The ad industry’s no different. The promise of digital marketing has always been based on the data it generates. Knowing what ads are working and which aren’t allows advertising to move from creative guesswork to real-time science. Knowing information such as the age, gender, location, and interests of consumers allows advertisers to hyper-target advertising so that the right messages reach the right audiences at the right time (see the market cap of Facebook to understand just how valuable this capability can be). Being able to serve advertising based on consumer behavior and charge for media based on whether or not an ad generated a response allows publishers to create incredibly attractive and efficient advertising models that need less overhead (the decisions are made by computers) to generate more advertiser satisfaction (we’re talking about Google here, in case you’re wondering).

The promise of digital marketing is huge. No more wasted ad dollars. Real-time optimization. Up-to-the-microsecond ROI calculation. Hypertargeting. Personalized messaging custom tailored to the individual consumer. Advertising Nirvana.

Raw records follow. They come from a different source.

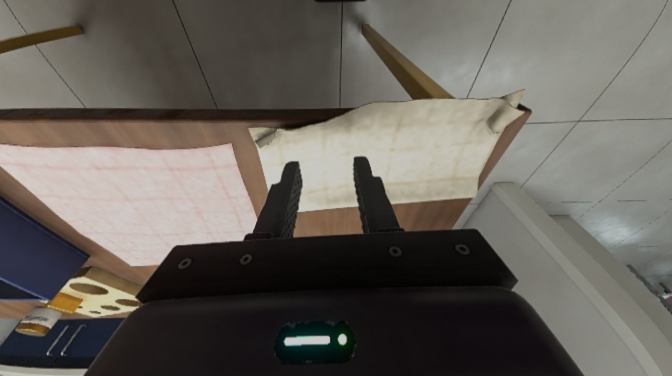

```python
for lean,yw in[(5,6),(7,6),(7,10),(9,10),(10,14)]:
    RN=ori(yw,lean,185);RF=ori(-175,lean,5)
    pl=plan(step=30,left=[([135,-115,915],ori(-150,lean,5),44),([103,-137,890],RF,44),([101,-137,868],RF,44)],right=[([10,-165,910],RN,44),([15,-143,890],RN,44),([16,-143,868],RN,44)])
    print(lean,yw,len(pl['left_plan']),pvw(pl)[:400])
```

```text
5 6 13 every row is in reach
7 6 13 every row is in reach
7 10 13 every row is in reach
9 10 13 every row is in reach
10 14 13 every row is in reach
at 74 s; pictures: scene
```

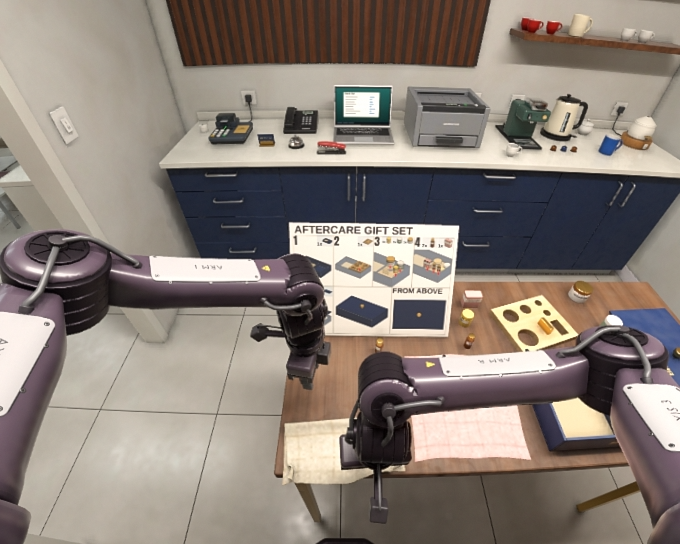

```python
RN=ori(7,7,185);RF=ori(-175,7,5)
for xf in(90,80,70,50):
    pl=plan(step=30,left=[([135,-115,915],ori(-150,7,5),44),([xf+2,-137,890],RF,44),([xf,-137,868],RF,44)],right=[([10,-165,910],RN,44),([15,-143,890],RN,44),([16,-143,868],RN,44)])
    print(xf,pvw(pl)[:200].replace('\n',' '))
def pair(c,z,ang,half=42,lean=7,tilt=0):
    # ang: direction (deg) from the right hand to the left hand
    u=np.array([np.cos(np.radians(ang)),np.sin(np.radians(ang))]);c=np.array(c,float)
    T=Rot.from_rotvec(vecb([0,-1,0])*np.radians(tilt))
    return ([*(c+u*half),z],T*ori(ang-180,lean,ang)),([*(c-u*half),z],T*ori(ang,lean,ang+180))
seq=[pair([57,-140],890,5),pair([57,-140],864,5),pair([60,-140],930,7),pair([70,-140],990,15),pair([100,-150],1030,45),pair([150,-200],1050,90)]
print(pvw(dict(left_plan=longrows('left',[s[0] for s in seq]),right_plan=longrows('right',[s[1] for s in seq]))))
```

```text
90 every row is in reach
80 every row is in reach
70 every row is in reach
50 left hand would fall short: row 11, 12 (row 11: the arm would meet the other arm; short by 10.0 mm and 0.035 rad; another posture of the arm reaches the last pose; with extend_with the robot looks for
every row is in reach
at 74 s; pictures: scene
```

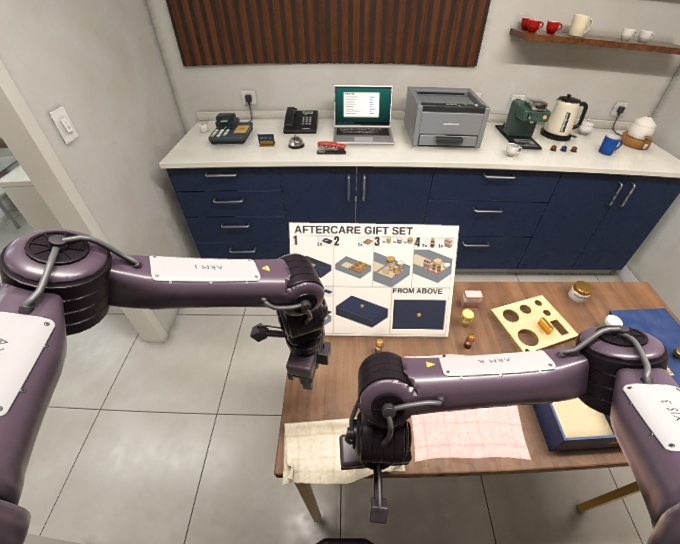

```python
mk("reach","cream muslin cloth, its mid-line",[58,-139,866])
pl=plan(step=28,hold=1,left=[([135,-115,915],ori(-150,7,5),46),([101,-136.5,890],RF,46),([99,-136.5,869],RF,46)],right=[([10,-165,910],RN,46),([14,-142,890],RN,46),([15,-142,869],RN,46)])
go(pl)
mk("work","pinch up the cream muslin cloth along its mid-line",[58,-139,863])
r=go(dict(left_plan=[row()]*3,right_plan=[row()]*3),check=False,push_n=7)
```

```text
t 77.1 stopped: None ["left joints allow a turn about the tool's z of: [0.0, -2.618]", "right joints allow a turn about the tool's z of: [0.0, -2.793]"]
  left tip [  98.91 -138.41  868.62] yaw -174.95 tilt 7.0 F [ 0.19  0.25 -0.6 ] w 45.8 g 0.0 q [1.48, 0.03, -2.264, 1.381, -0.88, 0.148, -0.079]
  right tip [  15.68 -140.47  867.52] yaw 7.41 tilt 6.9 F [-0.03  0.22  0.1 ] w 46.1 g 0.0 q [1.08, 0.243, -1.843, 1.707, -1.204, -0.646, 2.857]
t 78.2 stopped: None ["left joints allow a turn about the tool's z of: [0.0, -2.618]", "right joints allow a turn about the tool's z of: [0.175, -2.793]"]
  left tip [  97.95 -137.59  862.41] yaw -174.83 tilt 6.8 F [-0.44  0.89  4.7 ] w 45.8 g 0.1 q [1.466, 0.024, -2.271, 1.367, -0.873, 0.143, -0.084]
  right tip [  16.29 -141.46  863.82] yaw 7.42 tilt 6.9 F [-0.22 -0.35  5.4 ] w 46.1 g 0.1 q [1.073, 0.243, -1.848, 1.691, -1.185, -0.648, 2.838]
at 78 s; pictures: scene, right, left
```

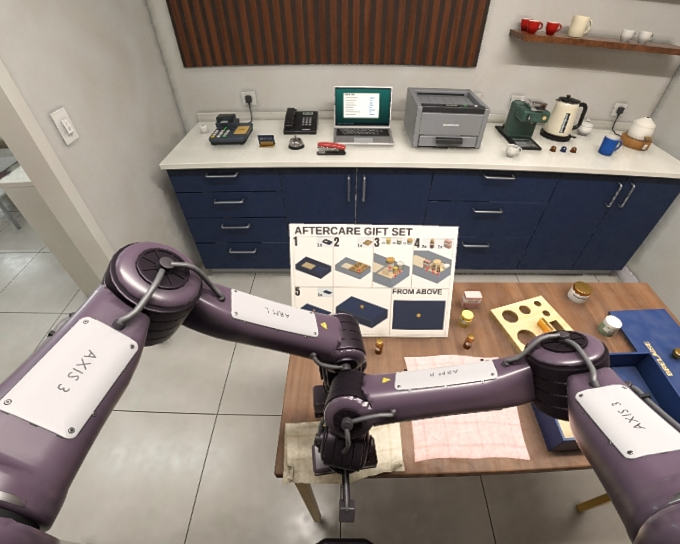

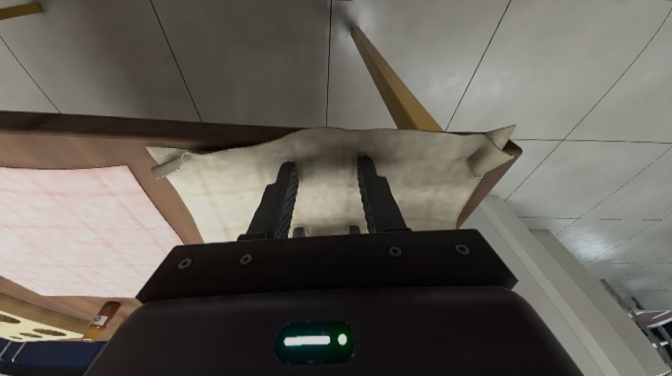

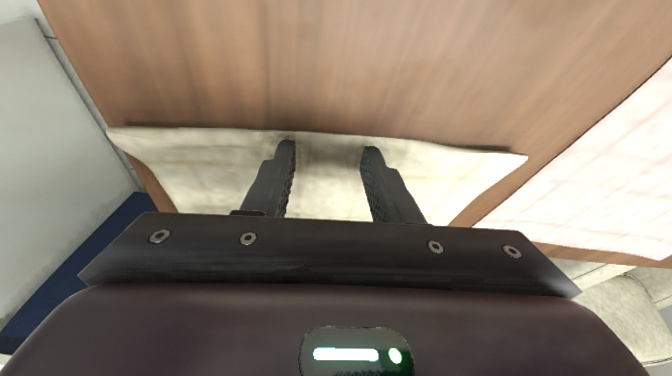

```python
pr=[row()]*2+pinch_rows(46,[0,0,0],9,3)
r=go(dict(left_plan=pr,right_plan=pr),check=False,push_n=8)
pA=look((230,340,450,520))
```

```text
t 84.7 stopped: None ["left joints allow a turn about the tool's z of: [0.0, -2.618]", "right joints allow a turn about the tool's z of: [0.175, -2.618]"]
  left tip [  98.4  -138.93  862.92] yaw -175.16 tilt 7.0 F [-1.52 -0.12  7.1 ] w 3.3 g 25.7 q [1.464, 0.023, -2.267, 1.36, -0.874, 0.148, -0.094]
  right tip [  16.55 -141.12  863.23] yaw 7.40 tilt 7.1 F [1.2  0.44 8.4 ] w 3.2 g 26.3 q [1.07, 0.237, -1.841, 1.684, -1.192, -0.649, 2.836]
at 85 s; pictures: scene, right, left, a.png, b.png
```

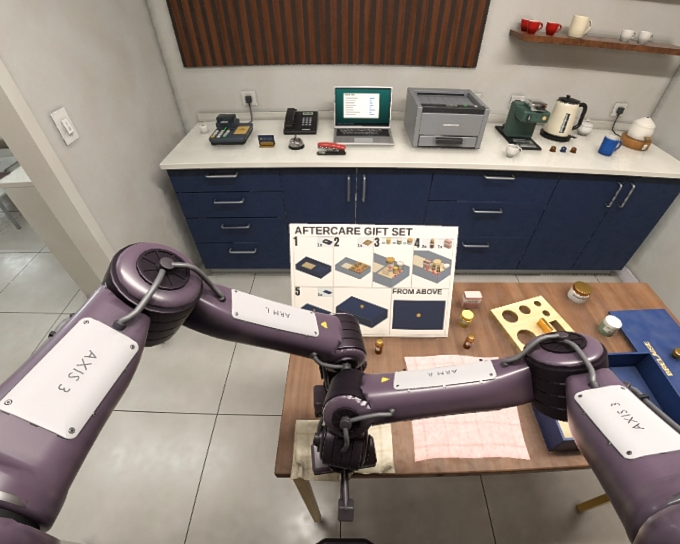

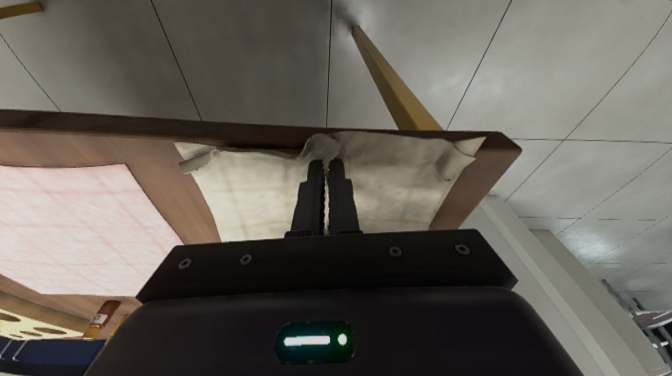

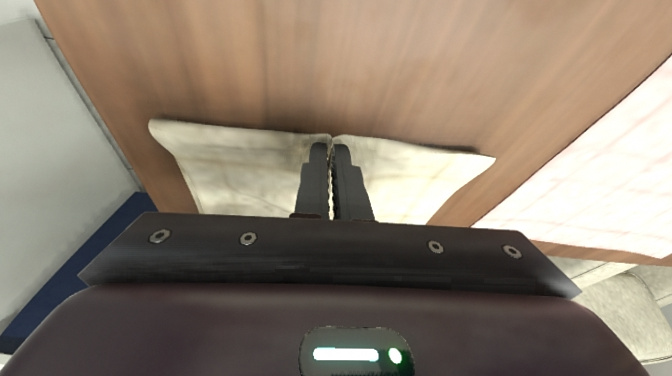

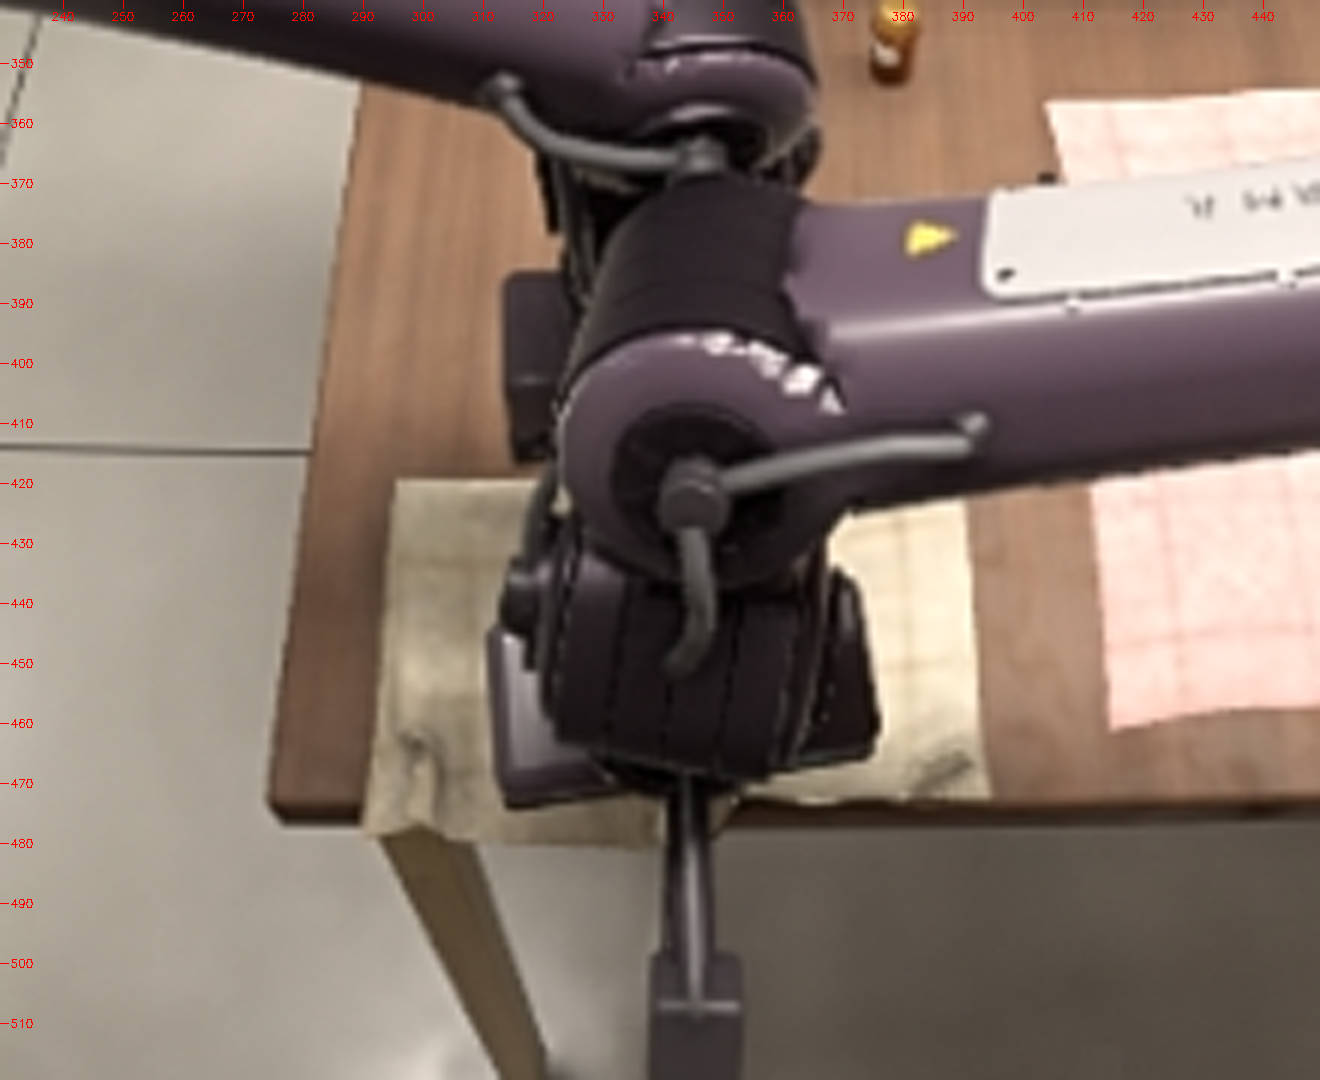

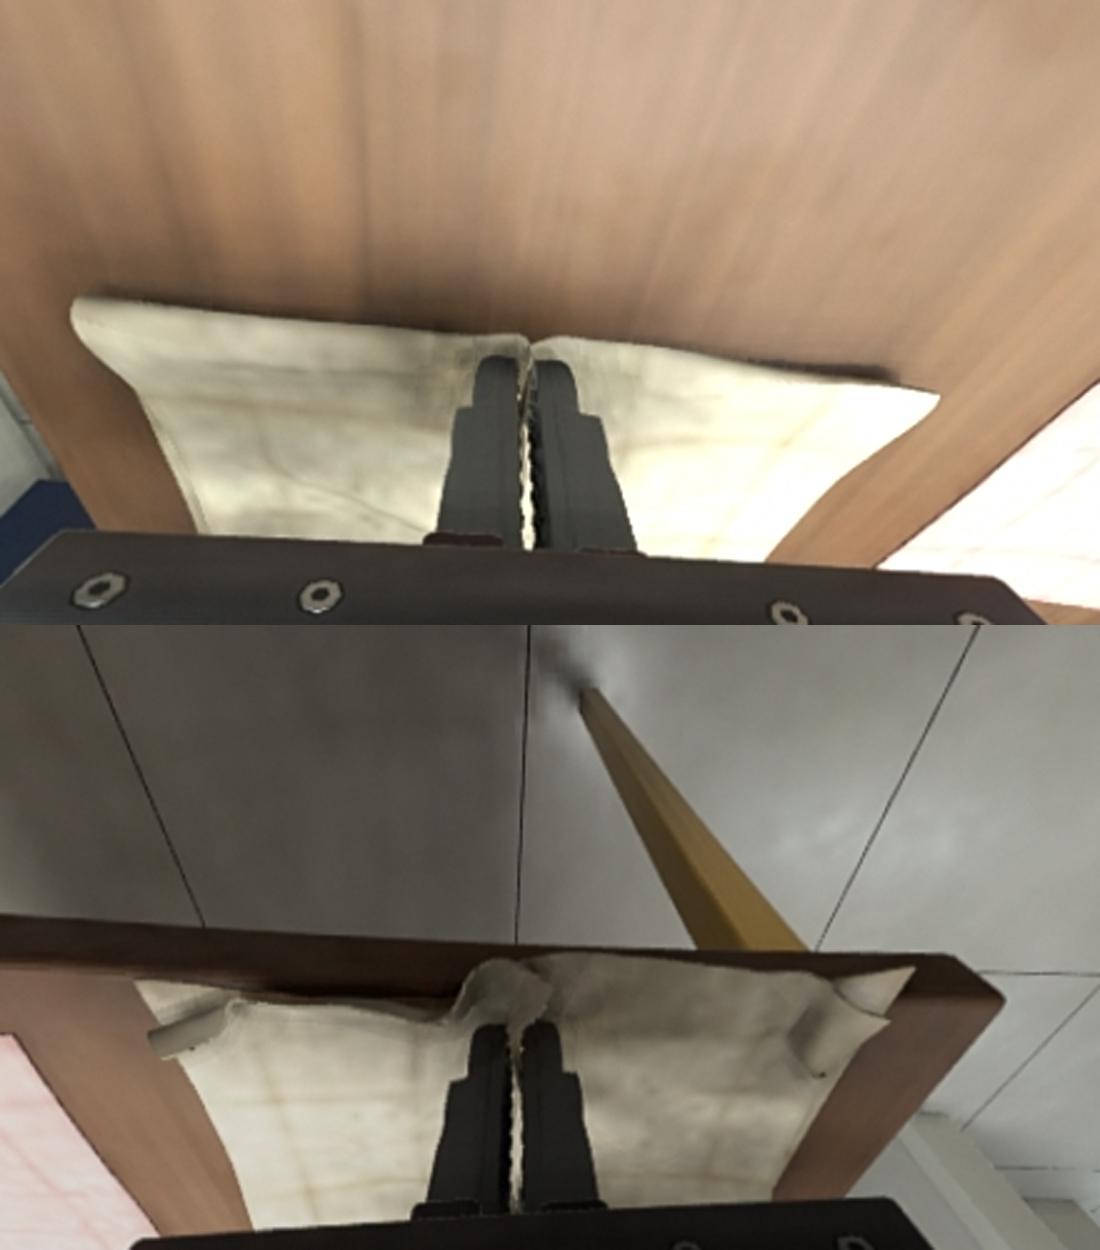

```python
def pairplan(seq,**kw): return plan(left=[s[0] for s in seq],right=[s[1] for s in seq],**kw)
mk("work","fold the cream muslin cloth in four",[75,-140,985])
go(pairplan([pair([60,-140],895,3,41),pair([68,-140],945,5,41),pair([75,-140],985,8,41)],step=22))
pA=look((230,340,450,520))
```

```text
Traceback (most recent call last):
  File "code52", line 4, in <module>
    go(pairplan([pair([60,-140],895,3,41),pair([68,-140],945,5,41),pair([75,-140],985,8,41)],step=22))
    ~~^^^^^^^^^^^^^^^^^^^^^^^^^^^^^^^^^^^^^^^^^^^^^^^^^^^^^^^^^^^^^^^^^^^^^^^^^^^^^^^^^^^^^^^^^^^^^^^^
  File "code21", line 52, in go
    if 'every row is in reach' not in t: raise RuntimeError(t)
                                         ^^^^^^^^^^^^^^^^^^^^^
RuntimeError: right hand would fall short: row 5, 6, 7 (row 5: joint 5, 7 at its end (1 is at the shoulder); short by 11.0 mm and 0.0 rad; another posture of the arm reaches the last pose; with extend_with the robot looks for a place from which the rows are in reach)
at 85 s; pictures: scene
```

That’s the promise. The reality is that there’s still a ways to go. In order to fulfill the promise the industry has to move away from thinking of advertising as some mysterious (and sexy) secret known only to a few hipper-than-thou acolytes lucky enough to “get” the culture and move towards a way of thinking that puts data first. This doesn’t mean creativity isn’t important: it is now and it always will be. In fact, in a future where the ad biz relies on Big Data, creativity becomes even moreimportant as a way to create messages that cut through the ever-growing digital noise of an always-on, always-connected global marketplace. Great creative gets even better when it’s coupled with great data…and gets great results.